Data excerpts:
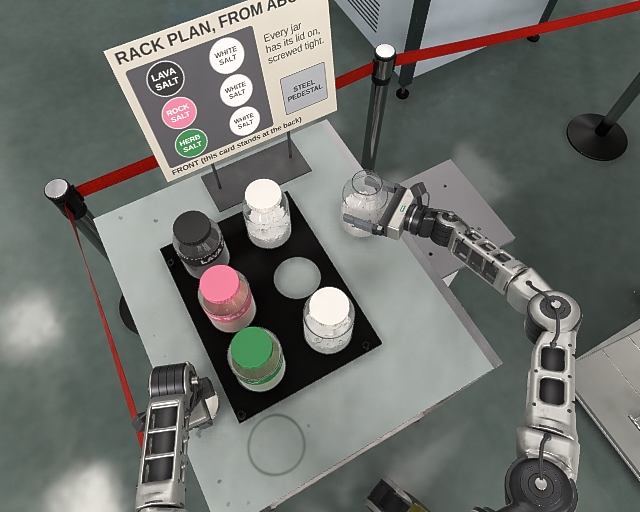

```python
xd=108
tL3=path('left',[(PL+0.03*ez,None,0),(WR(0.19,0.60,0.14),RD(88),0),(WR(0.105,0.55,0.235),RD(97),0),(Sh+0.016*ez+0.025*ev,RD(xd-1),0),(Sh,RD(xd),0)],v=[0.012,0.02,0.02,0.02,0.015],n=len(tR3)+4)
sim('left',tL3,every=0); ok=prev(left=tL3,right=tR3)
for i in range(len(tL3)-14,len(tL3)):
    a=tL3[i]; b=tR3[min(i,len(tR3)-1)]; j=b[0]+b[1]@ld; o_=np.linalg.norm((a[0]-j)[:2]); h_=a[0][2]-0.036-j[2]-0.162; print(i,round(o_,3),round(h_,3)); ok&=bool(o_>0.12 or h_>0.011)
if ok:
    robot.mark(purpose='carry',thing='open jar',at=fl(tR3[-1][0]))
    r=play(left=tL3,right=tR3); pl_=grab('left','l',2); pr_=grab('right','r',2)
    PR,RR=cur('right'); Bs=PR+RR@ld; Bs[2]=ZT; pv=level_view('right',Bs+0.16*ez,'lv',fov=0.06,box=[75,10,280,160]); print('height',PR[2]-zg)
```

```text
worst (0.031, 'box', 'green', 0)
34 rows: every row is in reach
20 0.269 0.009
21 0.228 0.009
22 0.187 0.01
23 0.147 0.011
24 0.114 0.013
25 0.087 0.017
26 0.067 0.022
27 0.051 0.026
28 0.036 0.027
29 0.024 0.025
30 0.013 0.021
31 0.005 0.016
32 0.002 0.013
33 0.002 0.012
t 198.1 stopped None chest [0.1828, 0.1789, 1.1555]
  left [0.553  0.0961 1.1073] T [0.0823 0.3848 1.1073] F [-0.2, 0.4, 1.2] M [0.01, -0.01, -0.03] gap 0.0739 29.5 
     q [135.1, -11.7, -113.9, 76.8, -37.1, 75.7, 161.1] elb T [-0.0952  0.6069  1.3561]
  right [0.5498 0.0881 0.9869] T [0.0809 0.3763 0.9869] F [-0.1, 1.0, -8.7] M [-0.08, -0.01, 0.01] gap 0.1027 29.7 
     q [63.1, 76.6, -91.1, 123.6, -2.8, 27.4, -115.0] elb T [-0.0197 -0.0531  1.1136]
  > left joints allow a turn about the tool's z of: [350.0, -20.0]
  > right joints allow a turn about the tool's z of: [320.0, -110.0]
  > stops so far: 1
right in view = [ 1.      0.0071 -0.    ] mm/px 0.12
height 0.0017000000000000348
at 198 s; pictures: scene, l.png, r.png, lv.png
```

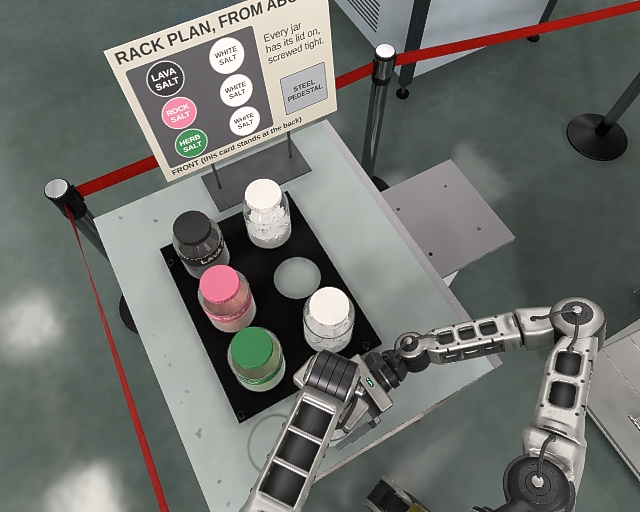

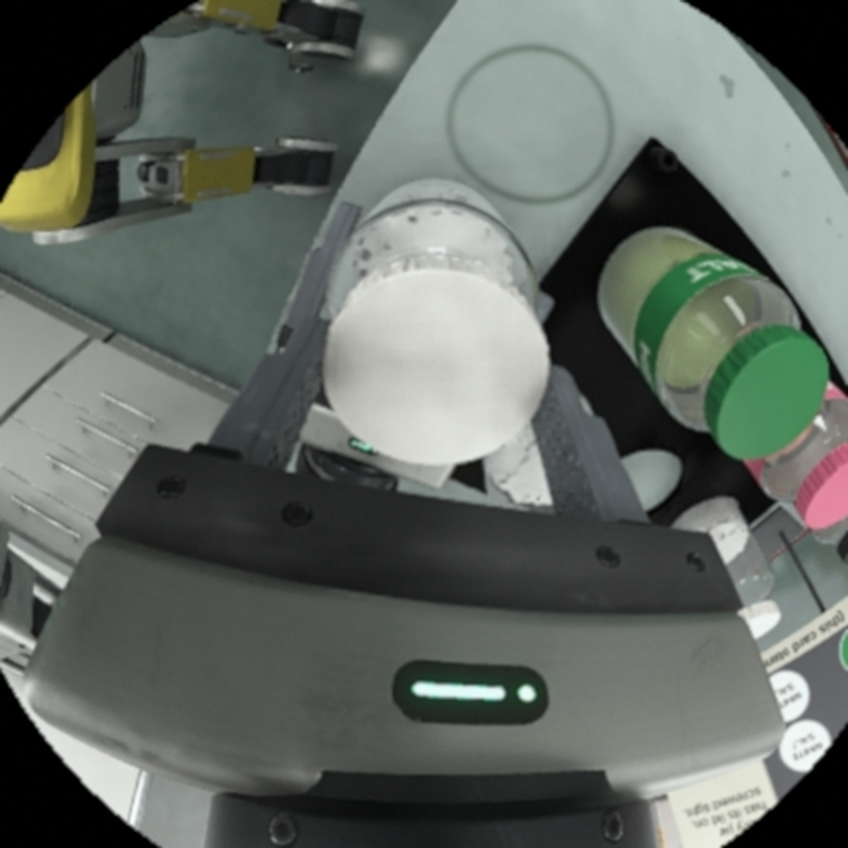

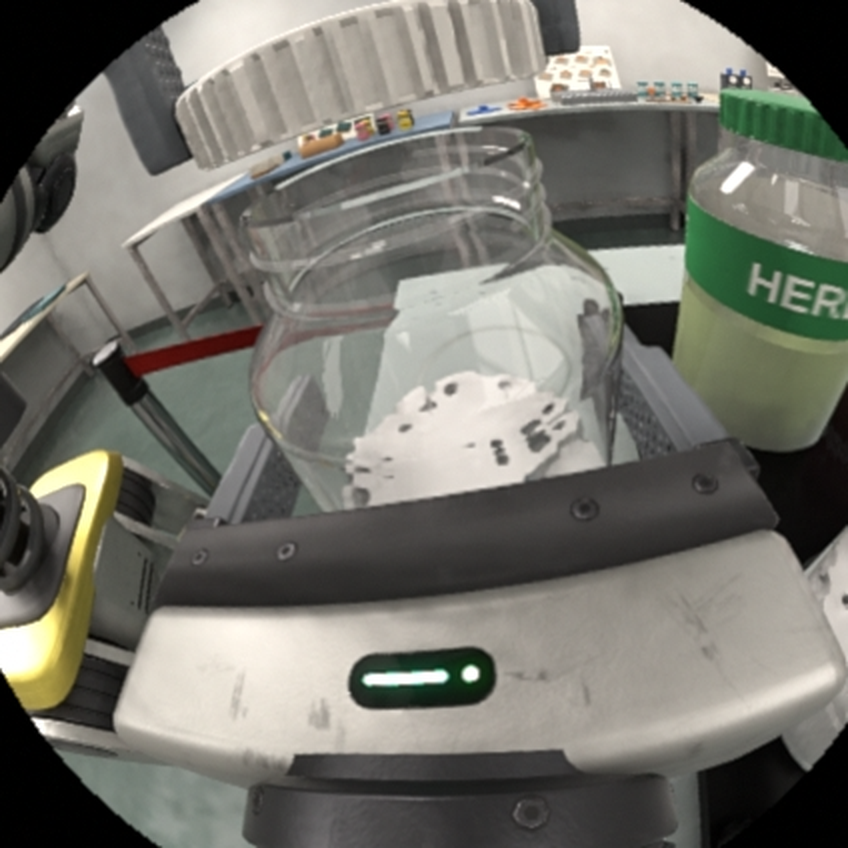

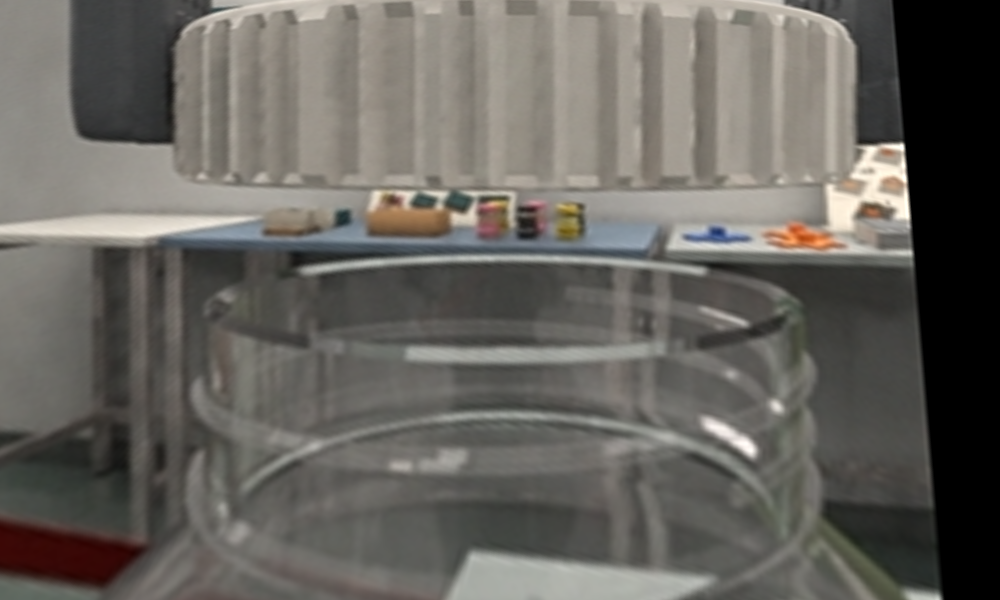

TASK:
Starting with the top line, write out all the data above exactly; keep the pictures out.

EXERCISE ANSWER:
```python
xd=108
tL3=path('left',[(PL+0.03*ez,None,0),(WR(0.19,0.60,0.14),RD(88),0),(WR(0.105,0.55,0.235),RD(97),0),(Sh+0.016*ez+0.025*ev,RD(xd-1),0),(Sh,RD(xd),0)],v=[0.012,0.02,0.02,0.02,0.015],n=len(tR3)+4)
sim('left',tL3,every=0); ok=prev(left=tL3,right=tR3)
for i in range(len(tL3)-14,len(tL3)):
    a=tL3[i]; b=tR3[min(i,len(tR3)-1)]; j=b[0]+b[1]@ld; o_=np.linalg.norm((a[0]-j)[:2]); h_=a[0][2]-0.036-j[2]-0.162; print(i,round(o_,3),round(h_,3)); ok&=bool(o_>0.12 or h_>0.011)
if ok:
    robot.mark(purpose='carry',thing='open jar',at=fl(tR3[-1][0]))
    r=play(left=tL3,right=tR3); pl_=grab('left','l',2); pr_=grab('right','r',2)
    PR,RR=cur('right'); Bs=PR+RR@ld; Bs[2]=ZT; pv=level_view('right',Bs+0.16*ez,'lv',fov=0.06,box=[75,10,280,160]); print('height',PR[2]-zg)
```

```text
worst (0.031, 'box', 'green', 0)
34 rows: every row is in reach
20 0.269 0.009
21 0.228 0.009
22 0.187 0.01
23 0.147 0.011
24 0.114 0.013
25 0.087 0.017
26 0.067 0.022
27 0.051 0.026
28 0.036 0.027
29 0.024 0.025
30 0.013 0.021
31 0.005 0.016
32 0.002 0.013
33 0.002 0.012
t 198.1 stopped None chest [0.1828, 0.1789, 1.1555]
  left [0.553  0.0961 1.1073] T [0.0823 0.3848 1.1073] F [-0.2, 0.4, 1.2] M [0.01, -0.01, -0.03] gap 0.0739 29.5 
     q [135.1, -11.7, -113.9, 76.8, -37.1, 75.7, 161.1] elb T [-0.0952  0.6069  1.3561]
  right [0.5498 0.0881 0.9869] T [0.0809 0.3763 0.9869] F [-0.1, 1.0, -8.7] M [-0.08, -0.01, 0.01] gap 0.1027 29.7 
     q [63.1, 76.6, -91.1, 123.6, -2.8, 27.4, -115.0] elb T [-0.0197 -0.0531  1.1136]
  > left joints allow a turn about the tool's z of: [350.0, -20.0]
  > right joints allow a turn about the tool's z of: [320.0, -110.0]
  > stops so far: 1
right in view = [ 1.      0.0071 -0.    ] mm/px 0.12
height 0.0017000000000000348
at 198 s; pictures: scene, l.png, r.png, lv.png
```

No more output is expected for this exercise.